Die maximale Datenveralterung bei einer Wiederherstellung aus einem Snapshot ist die Summe des angegebenen Intervalls seit dem Start des letzten guten Snapshots und der Zeit, die zum Speichern des nächsten Snapshots im Speicher benötigt wird. Verwenden Sie im Falle eines Wiederherstellungs ereignisses den rdb_save_ages Messwert, um den Zeitraum für die Datenveralterung zu sehen.

Wiederherstellungszeit

Wenn ein Knoten ausfällt und Daten aus einem Snapshot wiederhergestellt werden müssen, ist der Knoten während der Wiederherstellung nicht verfügbar. Die Wiederherstellungszeit hängt von der Größe des Snapshots ab.

Snapshot-Fehler

Jeder fehlgeschlagene Snapshot wird sofort mit einem exponentiellen Backoff von 5 bis 300 Sekunden wiederholt. Aufeinanderfolgende Snapshot-Fehler erhöhen die Datenveralterung im Falle einer Wiederherstellung.
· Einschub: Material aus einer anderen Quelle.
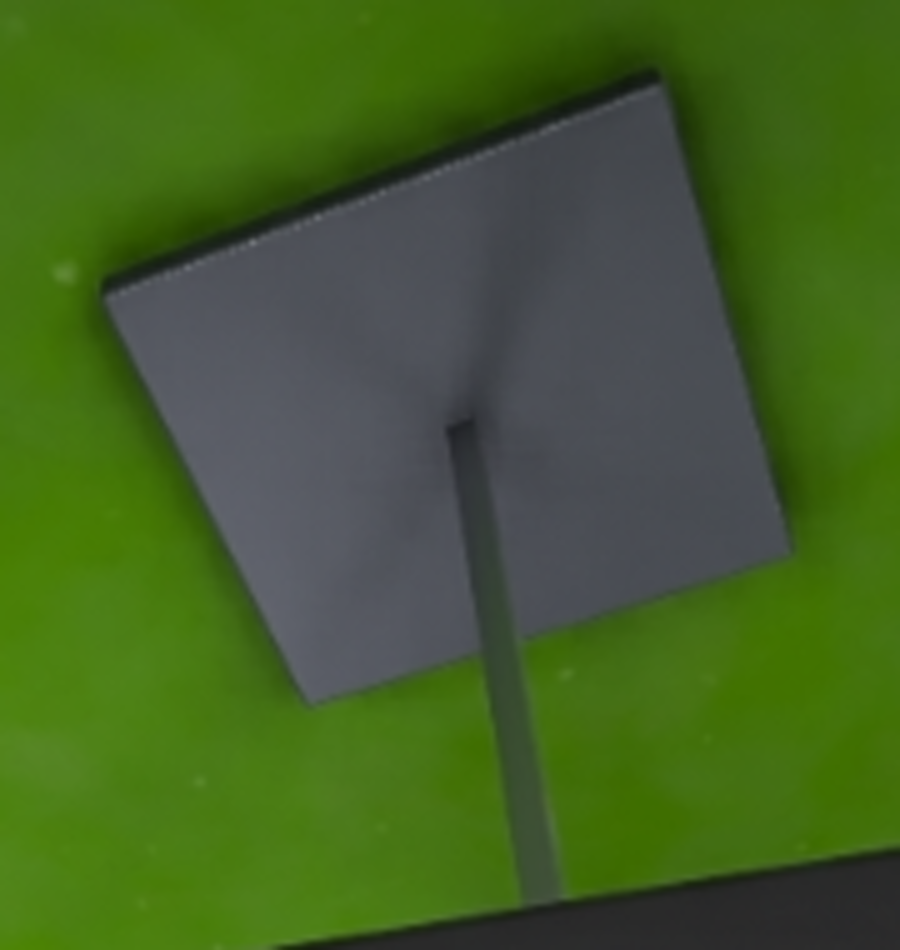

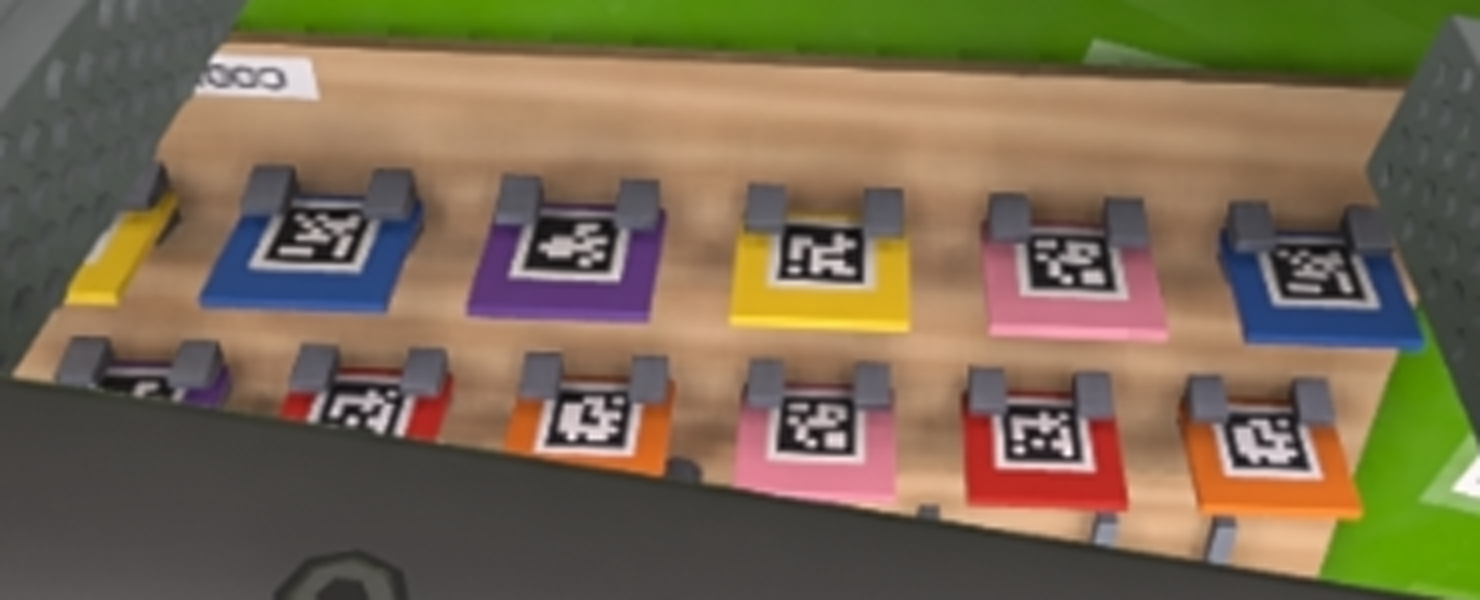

Fehler bei der Wiederherstellung

Fehler bei der Wiederherstellung sind selten, können aber auftreten. Wenn ein Fehler bei der Wiederherstellung auftritt, wird der Knoten wiederholt wiederhergestellt, bis die Wiederherstellung erfolgreich ist.

Snapshots überwachen

Es ist wichtig, Snapshots zu überwachen und Benachrichtigungen für fehlgeschlagene Snapshots einzurichten. Informationen zu Best Practices für die RDB-Persistenz finden Sie unter Best Practices für die RDB-Persistenz. Fehlgeschlagene Snapshots können auf überlastete Knoten hinweisen, bei denen es möglicherweise weiterhin schwierig ist, Daten aus dem Snapshot wiederherzustellen.

Eine Liste der Messwerte, die für das Monitoring von Snapshots verfügbar sind, finden Sie unter Persistenzmesswerte.

Auswirkungen auf die Leistung verwalten

Sie können die Auswirkungen eines Snapshots auf die Leistung Ihrer Memorystore-Instanz beobachten, indem Sie die über Cloud Monitoring verfügbaren Messwerte wie CPU-Auslastung und Arbeitsspeichernutzung ansehen.